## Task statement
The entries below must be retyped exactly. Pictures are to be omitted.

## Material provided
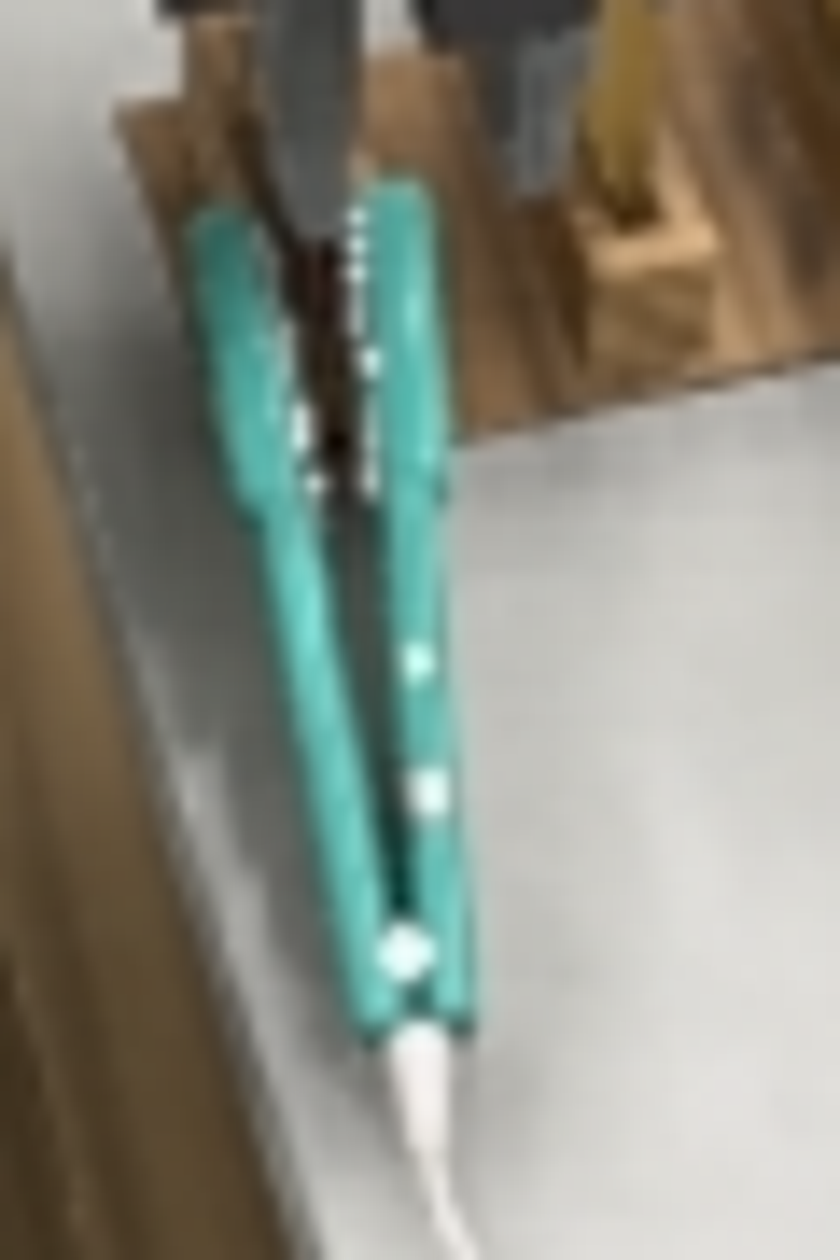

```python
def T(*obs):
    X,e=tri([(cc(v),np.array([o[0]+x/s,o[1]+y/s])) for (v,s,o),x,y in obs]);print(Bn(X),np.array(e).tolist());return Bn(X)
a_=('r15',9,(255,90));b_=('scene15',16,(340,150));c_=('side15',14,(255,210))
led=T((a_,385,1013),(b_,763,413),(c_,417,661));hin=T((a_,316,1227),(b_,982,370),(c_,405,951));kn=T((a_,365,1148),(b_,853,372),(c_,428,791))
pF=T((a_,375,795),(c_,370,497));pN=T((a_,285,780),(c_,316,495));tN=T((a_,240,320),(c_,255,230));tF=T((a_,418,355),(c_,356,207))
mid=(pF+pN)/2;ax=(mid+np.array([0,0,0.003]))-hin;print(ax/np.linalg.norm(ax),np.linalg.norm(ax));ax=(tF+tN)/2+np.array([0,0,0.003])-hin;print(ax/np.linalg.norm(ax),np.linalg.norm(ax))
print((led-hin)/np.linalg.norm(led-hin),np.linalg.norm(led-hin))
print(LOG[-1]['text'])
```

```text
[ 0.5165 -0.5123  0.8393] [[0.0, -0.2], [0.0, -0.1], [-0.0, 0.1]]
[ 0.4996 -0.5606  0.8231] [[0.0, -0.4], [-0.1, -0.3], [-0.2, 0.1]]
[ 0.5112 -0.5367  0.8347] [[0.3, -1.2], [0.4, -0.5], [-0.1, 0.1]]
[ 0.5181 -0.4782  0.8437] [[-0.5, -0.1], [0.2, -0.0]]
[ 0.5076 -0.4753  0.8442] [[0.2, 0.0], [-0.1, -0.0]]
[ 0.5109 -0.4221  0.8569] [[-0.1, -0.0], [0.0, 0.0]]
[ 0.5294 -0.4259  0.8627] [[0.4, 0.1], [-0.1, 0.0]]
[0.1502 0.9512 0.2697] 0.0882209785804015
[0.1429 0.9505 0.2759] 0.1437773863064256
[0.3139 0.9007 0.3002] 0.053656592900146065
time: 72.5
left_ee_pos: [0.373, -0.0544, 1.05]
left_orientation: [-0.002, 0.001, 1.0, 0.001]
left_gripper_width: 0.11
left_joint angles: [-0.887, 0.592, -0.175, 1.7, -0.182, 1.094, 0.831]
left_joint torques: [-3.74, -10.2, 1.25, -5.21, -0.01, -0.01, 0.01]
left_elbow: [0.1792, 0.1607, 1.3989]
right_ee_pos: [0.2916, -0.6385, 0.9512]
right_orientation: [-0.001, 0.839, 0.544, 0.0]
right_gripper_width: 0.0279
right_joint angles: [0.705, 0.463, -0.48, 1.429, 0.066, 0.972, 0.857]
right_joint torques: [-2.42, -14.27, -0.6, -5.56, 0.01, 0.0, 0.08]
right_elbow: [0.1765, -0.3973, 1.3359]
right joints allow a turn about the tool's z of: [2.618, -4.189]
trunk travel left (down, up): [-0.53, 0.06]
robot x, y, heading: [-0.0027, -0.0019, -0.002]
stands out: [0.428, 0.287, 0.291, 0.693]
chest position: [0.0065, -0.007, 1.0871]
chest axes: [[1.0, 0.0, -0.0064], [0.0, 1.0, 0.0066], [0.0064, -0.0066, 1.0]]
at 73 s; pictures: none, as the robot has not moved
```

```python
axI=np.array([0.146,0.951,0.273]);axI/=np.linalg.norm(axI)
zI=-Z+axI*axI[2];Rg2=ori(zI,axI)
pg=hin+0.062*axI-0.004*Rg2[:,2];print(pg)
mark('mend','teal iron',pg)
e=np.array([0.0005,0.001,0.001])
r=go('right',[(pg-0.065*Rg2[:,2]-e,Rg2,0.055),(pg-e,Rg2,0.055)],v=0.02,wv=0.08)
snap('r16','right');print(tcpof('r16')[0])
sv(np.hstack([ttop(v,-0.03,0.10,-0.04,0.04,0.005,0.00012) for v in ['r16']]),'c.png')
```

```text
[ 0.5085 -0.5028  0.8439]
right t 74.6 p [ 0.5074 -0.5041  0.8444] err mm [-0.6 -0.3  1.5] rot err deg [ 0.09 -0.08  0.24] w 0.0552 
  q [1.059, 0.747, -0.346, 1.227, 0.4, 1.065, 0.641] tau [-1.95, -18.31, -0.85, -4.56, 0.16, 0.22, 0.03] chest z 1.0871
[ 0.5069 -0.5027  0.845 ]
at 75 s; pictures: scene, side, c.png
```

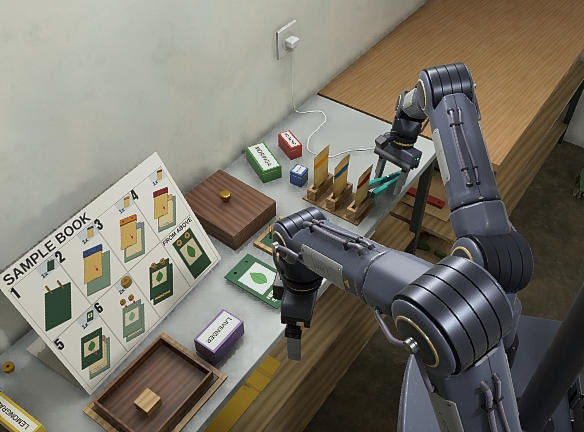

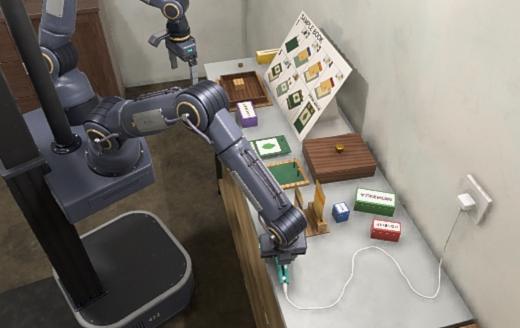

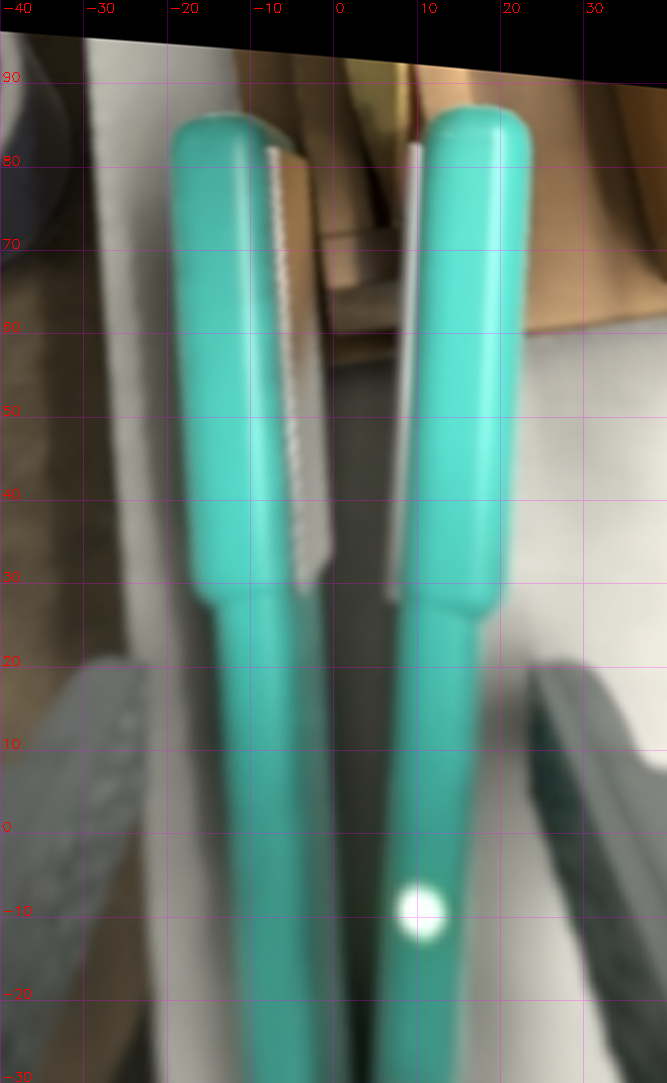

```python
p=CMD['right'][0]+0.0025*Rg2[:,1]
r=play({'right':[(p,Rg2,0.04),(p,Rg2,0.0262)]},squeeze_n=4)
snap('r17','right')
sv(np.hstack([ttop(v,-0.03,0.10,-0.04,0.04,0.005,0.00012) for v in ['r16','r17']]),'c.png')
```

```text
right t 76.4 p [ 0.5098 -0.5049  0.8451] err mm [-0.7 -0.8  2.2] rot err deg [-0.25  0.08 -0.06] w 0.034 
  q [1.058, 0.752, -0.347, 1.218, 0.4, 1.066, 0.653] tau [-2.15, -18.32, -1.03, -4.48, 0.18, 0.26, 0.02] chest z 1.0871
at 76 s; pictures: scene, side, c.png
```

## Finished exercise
```python
def T(*obs):
    X,e=tri([(cc(v),np.array([o[0]+x/s,o[1]+y/s])) for (v,s,o),x,y in obs]);print(Bn(X),np.array(e).tolist());return Bn(X)
a_=('r15',9,(255,90));b_=('scene15',16,(340,150));c_=('side15',14,(255,210))
led=T((a_,385,1013),(b_,763,413),(c_,417,661));hin=T((a_,316,1227),(b_,982,370),(c_,405,951));kn=T((a_,365,1148),(b_,853,372),(c_,428,791))
pF=T((a_,375,795),(c_,370,497));pN=T((a_,285,780),(c_,316,495));tN=T((a_,240,320),(c_,255,230));tF=T((a_,418,355),(c_,356,207))
mid=(pF+pN)/2;ax=(mid+np.array([0,0,0.003]))-hin;print(ax/np.linalg.norm(ax),np.linalg.norm(ax));ax=(tF+tN)/2+np.array([0,0,0.003])-hin;print(ax/np.linalg.norm(ax),np.linalg.norm(ax))
print((led-hin)/np.linalg.norm(led-hin),np.linalg.norm(led-hin))
print(LOG[-1]['text'])
```

```text
[ 0.5165 -0.5123  0.8393] [[0.0, -0.2], [0.0, -0.1], [-0.0, 0.1]]
[ 0.4996 -0.5606  0.8231] [[0.0, -0.4], [-0.1, -0.3], [-0.2, 0.1]]
[ 0.5112 -0.5367  0.8347] [[0.3, -1.2], [0.4, -0.5], [-0.1, 0.1]]
[ 0.5181 -0.4782  0.8437] [[-0.5, -0.1], [0.2, -0.0]]
[ 0.5076 -0.4753  0.8442] [[0.2, 0.0], [-0.1, -0.0]]
[ 0.5109 -0.4221  0.8569] [[-0.1, -0.0], [0.0, 0.0]]
[ 0.5294 -0.4259  0.8627] [[0.4, 0.1], [-0.1, 0.0]]
[0.1502 0.9512 0.2697] 0.0882209785804015
[0.1429 0.9505 0.2759] 0.1437773863064256
[0.3139 0.9007 0.3002] 0.053656592900146065
time: 72.5
left_ee_pos: [0.373, -0.0544, 1.05]
left_orientation: [-0.002, 0.001, 1.0, 0.001]
left_gripper_width: 0.11
left_joint angles: [-0.887, 0.592, -0.175, 1.7, -0.182, 1.094, 0.831]
left_joint torques: [-3.74, -10.2, 1.25, -5.21, -0.01, -0.01, 0.01]
left_elbow: [0.1792, 0.1607, 1.3989]
right_ee_pos: [0.2916, -0.6385, 0.9512]
right_orientation: [-0.001, 0.839, 0.544, 0.0]
right_gripper_width: 0.0279
right_joint angles: [0.705, 0.463, -0.48, 1.429, 0.066, 0.972, 0.857]
right_joint torques: [-2.42, -14.27, -0.6, -5.56, 0.01, 0.0, 0.08]
right_elbow: [0.1765, -0.3973, 1.3359]
right joints allow a turn about the tool's z of: [2.618, -4.189]
trunk travel left (down, up): [-0.53, 0.06]
robot x, y, heading: [-0.0027, -0.0019, -0.002]
stands out: [0.428, 0.287, 0.291, 0.693]
chest position: [0.0065, -0.007, 1.0871]
chest axes: [[1.0, 0.0, -0.0064], [0.0, 1.0, 0.0066], [0.0064, -0.0066, 1.0]]
at 73 s; pictures: none, as the robot has not moved
```

```python
axI=np.array([0.146,0.951,0.273]);axI/=np.linalg.norm(axI)
zI=-Z+axI*axI[2];Rg2=ori(zI,axI)
pg=hin+0.062*axI-0.004*Rg2[:,2];print(pg)
mark('mend','teal iron',pg)
e=np.array([0.0005,0.001,0.001])
r=go('right',[(pg-0.065*Rg2[:,2]-e,Rg2,0.055),(pg-e,Rg2,0.055)],v=0.02,wv=0.08)
snap('r16','right');print(tcpof('r16')[0])
sv(np.hstack([ttop(v,-0.03,0.10,-0.04,0.04,0.005,0.00012) for v in ['r16']]),'c.png')
```

```text
[ 0.5085 -0.5028  0.8439]
right t 74.6 p [ 0.5074 -0.5041  0.8444] err mm [-0.6 -0.3  1.5] rot err deg [ 0.09 -0.08  0.24] w 0.0552 
  q [1.059, 0.747, -0.346, 1.227, 0.4, 1.065, 0.641] tau [-1.95, -18.31, -0.85, -4.56, 0.16, 0.22, 0.03] chest z 1.0871
[ 0.5069 -0.5027  0.845 ]
at 75 s; pictures: scene, side, c.png
```




```python
p=CMD['right'][0]+0.0025*Rg2[:,1]
r=play({'right':[(p,Rg2,0.04),(p,Rg2,0.0262)]},squeeze_n=4)
snap('r17','right')
sv(np.hstack([ttop(v,-0.03,0.10,-0.04,0.04,0.005,0.00012) for v in ['r16','r17']]),'c.png')
```

```text
right t 76.4 p [ 0.5098 -0.5049  0.8451] err mm [-0.7 -0.8  2.2] rot err deg [-0.25  0.08 -0.06] w 0.034 
  q [1.058, 0.752, -0.347, 1.218, 0.4, 1.066, 0.653] tau [-2.15, -18.32, -1.03, -4.48, 0.18, 0.26, 0.02] chest z 1.0871
at 76 s; pictures: scene, side, c.png
```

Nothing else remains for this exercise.